Is Israel Taking Advantage of Regional Confusion to Expand Its Territory?
Editor’s note: U.S. Secretary of State Mike Pompeo on Nov. 18 said that Israel’s settlements in the West Bank do not violate international law. That pleased Israeli Jews who see the territory as rightfully theirs and infuriated the Palestinians who live there and claim it as their land.
Here, a professor of Israel studies and the author of a new primer on the Israeli-Palestinian confict explains the history of the West Bank settlements – and why they’re so controversial.
1. Why is ownership of the West Bank so contested?
In May 1967, not a single Israeli lived in the West Bank, a hilly region about the size of Delaware. It was home to roughly a million Palestinians, who had been living under contested Jordanian control for two decades.

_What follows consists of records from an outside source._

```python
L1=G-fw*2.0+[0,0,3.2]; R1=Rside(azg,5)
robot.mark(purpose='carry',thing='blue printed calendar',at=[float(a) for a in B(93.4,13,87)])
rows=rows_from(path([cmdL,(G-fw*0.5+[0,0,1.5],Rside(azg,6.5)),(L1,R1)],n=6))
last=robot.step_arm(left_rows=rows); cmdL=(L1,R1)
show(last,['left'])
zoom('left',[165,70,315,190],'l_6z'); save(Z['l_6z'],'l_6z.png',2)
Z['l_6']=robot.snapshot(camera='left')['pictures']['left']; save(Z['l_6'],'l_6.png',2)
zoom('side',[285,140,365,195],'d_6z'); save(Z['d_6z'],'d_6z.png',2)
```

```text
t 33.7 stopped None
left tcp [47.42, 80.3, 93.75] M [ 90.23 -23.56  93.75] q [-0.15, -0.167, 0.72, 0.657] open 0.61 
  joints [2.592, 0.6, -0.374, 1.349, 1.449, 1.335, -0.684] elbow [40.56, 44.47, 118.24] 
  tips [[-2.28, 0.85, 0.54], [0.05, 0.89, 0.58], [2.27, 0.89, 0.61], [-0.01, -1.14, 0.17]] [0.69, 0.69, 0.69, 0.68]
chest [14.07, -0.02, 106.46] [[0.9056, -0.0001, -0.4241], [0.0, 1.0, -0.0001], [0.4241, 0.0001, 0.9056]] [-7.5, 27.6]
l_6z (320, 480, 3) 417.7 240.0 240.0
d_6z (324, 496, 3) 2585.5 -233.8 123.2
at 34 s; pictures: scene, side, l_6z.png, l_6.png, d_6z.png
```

Israel conquered the West Bank during the Six-Day War in June 1967. Soon afterwards, Israeli civilians began moving to the region, initially to areas like Kfar Etzion that had been home to Jewish communities before Israel’s founding in 1948.
In 1968, a rabbi named Moshe Levinger and a small group of followers who embraced a messianic version of religious Zionism moved into the ancient city of Hebron, in the heartland of the West Bank. Hebron is a holy city for Jews because it is believed to be the burial place of the Jewish patriarchs and matriarchs Abraham, Isaac, Jacob, Sarah, Rebecca and Leah.